CQADupstack-mathematica-Fa is a Persian (Farsi) dataset created for the Retrieval task, focused on duplicate question detection in community question-answering (CQA) forums. It is a translated version of the "mathematica" (Mathematica Stack Exchange) subforum from the English CQADupstack dataset and is part of the FaMTEB benchmark within the BEIR-Fa suite.

  • Language(s): Persian (Farsi)
  • Task(s): Retrieval (Duplicate Question Retrieval)
  • Source: Translated from English using Google Translate
  • Part of FaMTEB: Yes — under BEIR-Fa

Supported Tasks and Leaderboards

This dataset is designed to test text embedding models for their ability to retrieve semantically similar or duplicate questions within the domain of Mathematica software and symbolic computation.

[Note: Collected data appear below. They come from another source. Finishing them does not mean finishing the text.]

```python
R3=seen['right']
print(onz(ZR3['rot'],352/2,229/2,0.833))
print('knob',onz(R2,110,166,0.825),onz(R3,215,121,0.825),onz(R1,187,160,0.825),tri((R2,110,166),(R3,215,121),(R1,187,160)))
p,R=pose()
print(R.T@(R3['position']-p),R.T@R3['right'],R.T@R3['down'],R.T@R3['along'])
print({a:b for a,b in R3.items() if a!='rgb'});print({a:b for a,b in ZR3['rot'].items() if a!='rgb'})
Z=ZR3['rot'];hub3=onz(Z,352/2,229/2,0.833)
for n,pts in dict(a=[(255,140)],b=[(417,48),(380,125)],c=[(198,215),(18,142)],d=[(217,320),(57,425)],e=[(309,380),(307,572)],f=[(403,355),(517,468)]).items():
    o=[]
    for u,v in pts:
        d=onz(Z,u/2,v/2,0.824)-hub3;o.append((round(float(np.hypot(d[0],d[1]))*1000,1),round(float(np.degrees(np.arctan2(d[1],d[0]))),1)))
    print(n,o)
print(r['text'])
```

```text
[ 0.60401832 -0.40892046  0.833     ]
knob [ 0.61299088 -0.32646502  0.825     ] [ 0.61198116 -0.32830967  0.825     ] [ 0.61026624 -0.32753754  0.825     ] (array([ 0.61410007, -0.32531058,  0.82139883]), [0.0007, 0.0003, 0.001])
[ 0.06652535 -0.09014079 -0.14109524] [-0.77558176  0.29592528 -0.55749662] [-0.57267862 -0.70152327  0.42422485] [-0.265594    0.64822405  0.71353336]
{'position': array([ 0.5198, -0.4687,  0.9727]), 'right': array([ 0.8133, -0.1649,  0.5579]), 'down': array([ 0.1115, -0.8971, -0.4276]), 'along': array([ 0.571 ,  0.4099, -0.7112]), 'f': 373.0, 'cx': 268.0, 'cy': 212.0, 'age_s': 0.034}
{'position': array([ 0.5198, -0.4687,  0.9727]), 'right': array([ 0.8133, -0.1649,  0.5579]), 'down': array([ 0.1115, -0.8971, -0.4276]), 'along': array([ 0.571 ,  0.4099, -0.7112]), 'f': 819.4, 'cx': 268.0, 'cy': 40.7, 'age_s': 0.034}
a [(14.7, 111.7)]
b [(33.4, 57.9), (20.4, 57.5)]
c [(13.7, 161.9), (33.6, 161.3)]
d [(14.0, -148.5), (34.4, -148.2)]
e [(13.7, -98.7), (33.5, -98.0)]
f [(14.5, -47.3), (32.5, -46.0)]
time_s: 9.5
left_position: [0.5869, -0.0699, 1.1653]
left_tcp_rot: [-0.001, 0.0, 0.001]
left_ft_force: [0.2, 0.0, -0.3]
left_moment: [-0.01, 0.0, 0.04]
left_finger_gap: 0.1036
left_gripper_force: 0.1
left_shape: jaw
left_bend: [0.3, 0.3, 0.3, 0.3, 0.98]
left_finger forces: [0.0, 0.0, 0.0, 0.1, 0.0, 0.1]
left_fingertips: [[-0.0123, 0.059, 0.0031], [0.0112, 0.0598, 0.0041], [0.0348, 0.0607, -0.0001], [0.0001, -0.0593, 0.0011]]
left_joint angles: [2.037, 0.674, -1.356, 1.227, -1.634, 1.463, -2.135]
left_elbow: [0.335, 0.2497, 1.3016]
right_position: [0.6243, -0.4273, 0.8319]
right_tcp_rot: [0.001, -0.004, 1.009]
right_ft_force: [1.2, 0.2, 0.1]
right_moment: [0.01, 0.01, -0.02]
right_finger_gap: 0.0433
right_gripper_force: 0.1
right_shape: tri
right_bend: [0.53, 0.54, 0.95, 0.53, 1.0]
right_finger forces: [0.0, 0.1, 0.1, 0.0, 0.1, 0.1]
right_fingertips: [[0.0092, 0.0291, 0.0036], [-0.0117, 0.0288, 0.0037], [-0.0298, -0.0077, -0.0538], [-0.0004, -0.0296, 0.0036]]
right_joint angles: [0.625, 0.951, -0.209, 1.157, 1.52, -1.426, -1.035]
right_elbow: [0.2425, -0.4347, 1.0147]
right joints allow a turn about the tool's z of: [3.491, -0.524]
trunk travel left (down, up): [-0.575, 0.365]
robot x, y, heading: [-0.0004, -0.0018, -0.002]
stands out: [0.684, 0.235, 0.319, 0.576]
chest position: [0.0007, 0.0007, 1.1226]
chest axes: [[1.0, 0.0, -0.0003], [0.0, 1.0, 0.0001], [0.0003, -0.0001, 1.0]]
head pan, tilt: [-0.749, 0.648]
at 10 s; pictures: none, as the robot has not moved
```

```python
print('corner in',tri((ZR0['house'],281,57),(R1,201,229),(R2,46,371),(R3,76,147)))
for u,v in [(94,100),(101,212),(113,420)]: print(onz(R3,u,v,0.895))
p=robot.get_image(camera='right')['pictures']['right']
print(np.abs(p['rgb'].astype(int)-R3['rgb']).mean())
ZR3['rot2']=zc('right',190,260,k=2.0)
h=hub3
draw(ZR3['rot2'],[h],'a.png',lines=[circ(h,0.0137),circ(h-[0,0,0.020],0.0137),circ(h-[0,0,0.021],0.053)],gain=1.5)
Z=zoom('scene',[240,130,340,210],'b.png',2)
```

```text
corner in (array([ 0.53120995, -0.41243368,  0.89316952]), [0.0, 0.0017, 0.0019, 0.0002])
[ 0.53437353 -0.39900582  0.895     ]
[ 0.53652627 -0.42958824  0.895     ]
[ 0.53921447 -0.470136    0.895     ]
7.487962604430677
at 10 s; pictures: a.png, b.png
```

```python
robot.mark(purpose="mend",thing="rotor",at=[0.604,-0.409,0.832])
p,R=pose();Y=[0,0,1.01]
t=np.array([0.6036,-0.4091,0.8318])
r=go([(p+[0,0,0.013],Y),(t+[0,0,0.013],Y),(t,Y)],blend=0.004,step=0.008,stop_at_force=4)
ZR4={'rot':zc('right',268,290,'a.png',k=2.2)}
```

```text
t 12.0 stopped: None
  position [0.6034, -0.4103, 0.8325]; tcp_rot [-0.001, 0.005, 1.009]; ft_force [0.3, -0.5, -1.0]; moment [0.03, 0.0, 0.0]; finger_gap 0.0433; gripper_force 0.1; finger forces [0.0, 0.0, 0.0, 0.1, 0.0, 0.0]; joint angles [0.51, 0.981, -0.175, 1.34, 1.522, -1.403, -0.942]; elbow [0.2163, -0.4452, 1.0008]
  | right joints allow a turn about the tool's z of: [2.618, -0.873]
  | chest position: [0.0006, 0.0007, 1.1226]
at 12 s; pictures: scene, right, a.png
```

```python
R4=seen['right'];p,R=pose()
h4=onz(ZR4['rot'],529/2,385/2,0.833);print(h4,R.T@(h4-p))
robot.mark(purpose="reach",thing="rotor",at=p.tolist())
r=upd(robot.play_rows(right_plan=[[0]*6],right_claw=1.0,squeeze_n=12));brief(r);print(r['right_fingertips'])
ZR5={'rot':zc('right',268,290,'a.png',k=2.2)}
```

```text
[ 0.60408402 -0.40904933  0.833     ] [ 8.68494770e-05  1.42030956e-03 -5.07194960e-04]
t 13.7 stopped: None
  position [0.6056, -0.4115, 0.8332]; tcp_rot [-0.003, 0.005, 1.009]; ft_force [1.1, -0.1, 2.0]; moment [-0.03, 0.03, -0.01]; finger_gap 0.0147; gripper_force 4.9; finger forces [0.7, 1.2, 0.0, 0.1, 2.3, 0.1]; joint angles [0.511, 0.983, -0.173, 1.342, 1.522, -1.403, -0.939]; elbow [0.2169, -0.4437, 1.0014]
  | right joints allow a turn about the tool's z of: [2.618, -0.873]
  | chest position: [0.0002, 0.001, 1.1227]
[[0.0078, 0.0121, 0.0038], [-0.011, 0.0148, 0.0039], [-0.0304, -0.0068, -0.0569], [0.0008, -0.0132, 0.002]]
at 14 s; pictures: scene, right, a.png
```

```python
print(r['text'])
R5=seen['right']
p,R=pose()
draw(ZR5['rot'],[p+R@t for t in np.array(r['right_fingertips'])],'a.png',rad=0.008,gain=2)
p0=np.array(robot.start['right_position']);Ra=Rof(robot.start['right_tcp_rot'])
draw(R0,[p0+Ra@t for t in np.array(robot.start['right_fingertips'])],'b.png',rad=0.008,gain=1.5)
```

Results can be evaluated on the Persian MTEB Leaderboard (filter by language: Persian).

Construction

The dataset was built by:

  • Translating the "mathematica" StackExchange subforum using the Google Translate API
  • Preserving the structure of community QA for duplicate retrieval evaluation

Translation quality, as detailed in the FaMTEB paper, was assessed by:

  • BM25 performance comparisons with the original English versions
  • GEMBA-DA framework using LLMs for qualitative analysis

Data Splits

According to the FaMTEB paper (Table 5), all CQADupstack-Fa datasets use the following combined test set:

  • Train: 0 samples
  • Dev: 0 samples
  • Test: 480,902 samples (aggregate)

This particular sub-dataset includes approximately 18.9k examples (user-provided). Specific train/dev/test splits for cqadupstack-mathematica-fa are not detailed in the FaMTEB paper. Refer to the dataset provider for finer-grained information.